Martineau wrote extensively on what she saw in the slave-holding South, but also gives an interesting view of the impact of abolitionist activism in New England, and includes this very wise and still very true observation:

The same delusion (if it be mere delusion) is
visible here that is shared by all persons in power, who cannot deny
that an evil exists, but have not courage to remove it; a vague hope
that “fate, or Providence, or something,” will do the work which men are
created to perform; men of principle and men of peace, like the
abolitionists; victims, not perpetrators of violence.

And what strikes her as one of America’s most telling features?

The only times when I felt disposed to quarrel with the inexhaustible
American mirth was on the hottest days of summer. I liked it as well as
ever; but European strength will not stand more than an hour or two of
laughter in such seasons. I remember one day when the American part of
the company was as much exhausted as the English. We had gone, a party
martineau retrosepct western travelof six, to spend a long day with a merry household in a country village;
and, to avoid the heat, had performed the journey of sixteen miles
before ten o’clock. For three hours after our arrival the wit was in
full flow; by which time we were all begging for mercy, for we could
laugh no longer with any safety. Still, a little more fun was dropped
all round, till we found that the only way was to separate, and we all
turned out of doors. I cannot conceive how it is that so little has been
heard in England of the mirth of the Americans; for certainly nothing in
their manners struck and pleased me more. One of the rarest characters
among them, and a great treasure to all his sportive neighbours, is a
man who cannot take a joke.

Americans love their enthusiasms as well, and for Martineau, these enthusiasms, however nutty they might be,  point to something deeper: an imaginative spirit.

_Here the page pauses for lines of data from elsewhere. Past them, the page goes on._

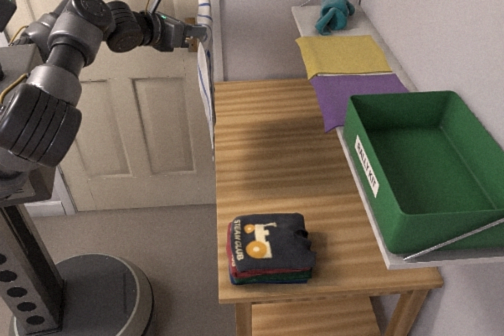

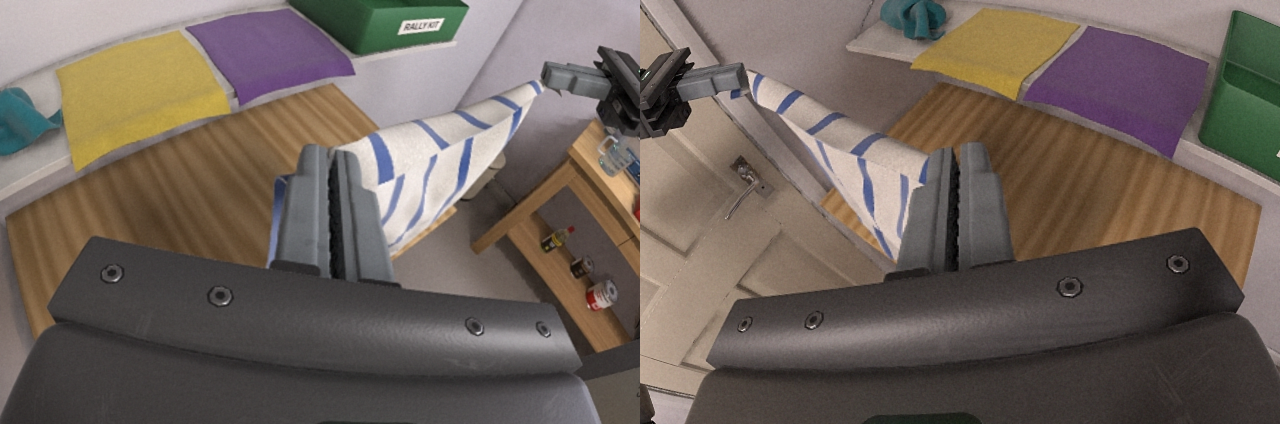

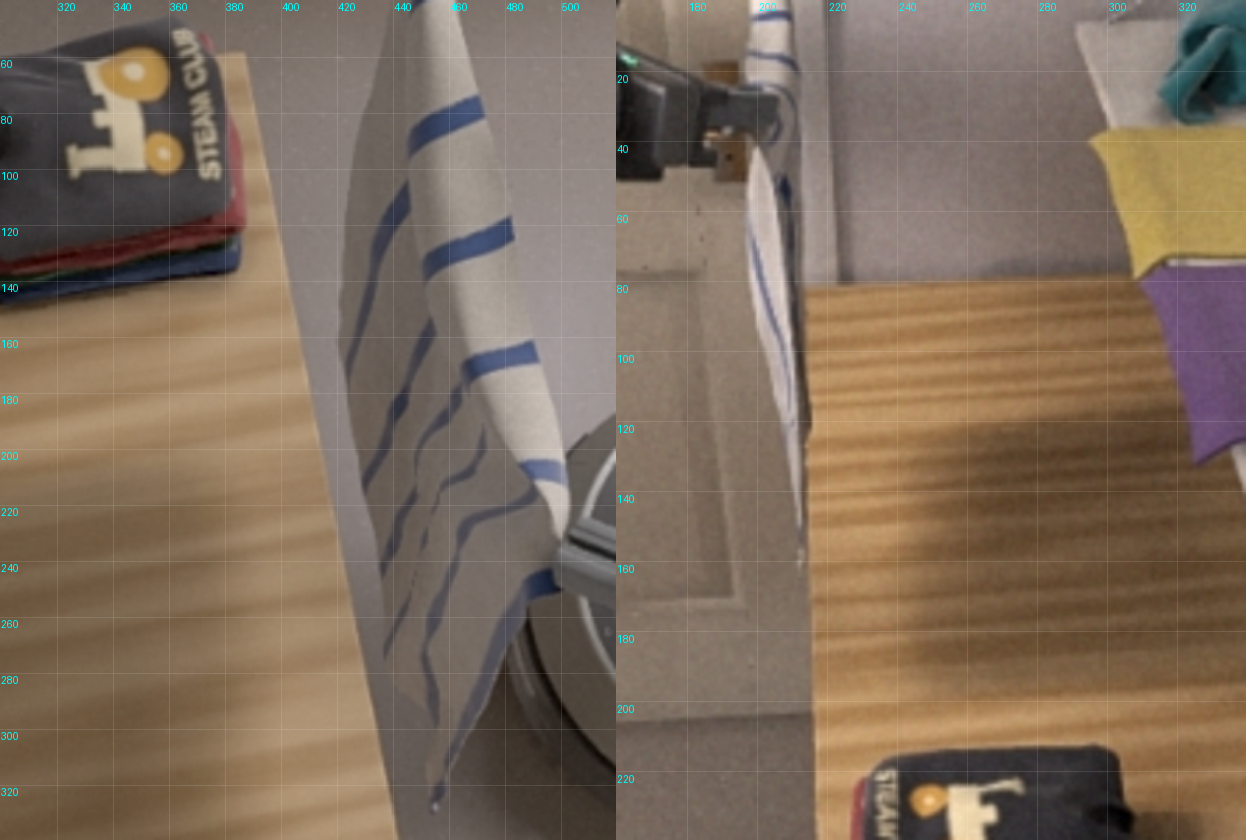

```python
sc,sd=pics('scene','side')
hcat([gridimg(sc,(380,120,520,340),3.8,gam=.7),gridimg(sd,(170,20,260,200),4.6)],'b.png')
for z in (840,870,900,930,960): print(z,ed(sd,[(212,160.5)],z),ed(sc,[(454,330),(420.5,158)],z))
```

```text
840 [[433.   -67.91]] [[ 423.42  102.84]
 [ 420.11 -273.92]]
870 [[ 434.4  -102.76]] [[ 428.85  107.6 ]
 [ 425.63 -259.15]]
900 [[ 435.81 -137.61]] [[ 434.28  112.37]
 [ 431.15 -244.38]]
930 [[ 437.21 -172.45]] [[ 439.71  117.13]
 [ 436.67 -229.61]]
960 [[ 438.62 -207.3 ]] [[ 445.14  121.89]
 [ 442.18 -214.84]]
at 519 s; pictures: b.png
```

When Spurzheim was in America, the great mass of society became
phrenologists in a day, wherever he appeared; and ever since itinerant
lecturers have been reproducing the same sensation in a milder way, by
retailing Spurzheimism, much deteriorated, in places where the
philosopher had not been. Meantime the light is always going out behind
as fast as it blazes up round the steps of the lecturer. While the world
of Richmond and Charleston is working at a multiplication of the fifteen
casts (the same fifteen or so) which every lecturer carries about, and
all caps and wigs are pulled off, and all fair tresses dishevelled in
the search after organization, Boston has gone completely round to the
opposite philosophy, and is raving about spiritualism to an excess which
can scarcely be credited by any who have not heard the Unknown Tongues.
If a phrenological lecturer from Paris, London, or Edinburgh should go
to Boston, the superficial, visible portion of the public would wheel
round once more, so rapidly and with so clamorous a welcome on their
tongues, that the transported lecturer would bless his stars which had
guided him over to a country whose inhabitants are so candid, so
enlightened, so ravenous for truth. Before five years are out, however,
the lecturer will find himself superseded by some professor of animal
magnetism, some preacher of homœopathy, some teacher who will
undertake to analyze children, prove to them that their spirits made
their bodies, and elicit from them truths fresh from heaven. All this is
very childish, very village-like; and it proves anything rather than
originality in the persons concerned. But it does not prove that there
is not originality in the bosom of a society whose superficial movement
is of this kind; and it does not prove that national originality may not
arise out of the very tendencies which indicate that it does not at
present exist.

The Americans appear to me an eminently imaginative people. The
unprejudiced traveller can hardly spend a week among them without being
struck with this every day. At a distance it is seen clearly enough that
they do not put their imaginative power to use in literature and the
arts; and it does certainly appear perverse enough to observers from the
Old World that they should be imitative in fictions (whether of the pen,
the pencil, stone, or marble), and imaginative in their science and
philosophy, applying their sober good sense to details, but being
sparing of it in regard to principles. This arbitrary direction of their
imaginative powers, or, rather, its restriction to particular
departments, is, I believe and trust, only temporary. As their numbers
increase and their society becomes more delicately organized; when,
consequently, the pursuit of literature, philosophy, and art shall
become as definitely the business of some men as politics and commerce
now are of others, I cannot doubt that the restraints of imitation will
be burst through, and that a plenitude of power will be shed into these
departments as striking as that which has made the organization of
American commerce (notwithstanding some defects) the admiration of the
world, and vindicated the originality of American politics in theory and
practice.

Finally, she has an interesting section on “originals” in America:

There must be many local and professional oddities in a country like
America, where individuals fill a larger space in society, and are less
pressed upon by influences, other than local and professional, than in
Old World communities. A judge in the West is often a remarkable
personage to European eyes…..

….Originals who are so in common circumstances, through their own force of
soul, ruling events as well as being guided by them, yield something far
better than amusement to the observer. Some of these, out of almost
every class, I saw in America, from the divine and statesman down to the
slave.

Martineau ends her book with a remarkable reflection on travel itself, which I’ll share in the next post.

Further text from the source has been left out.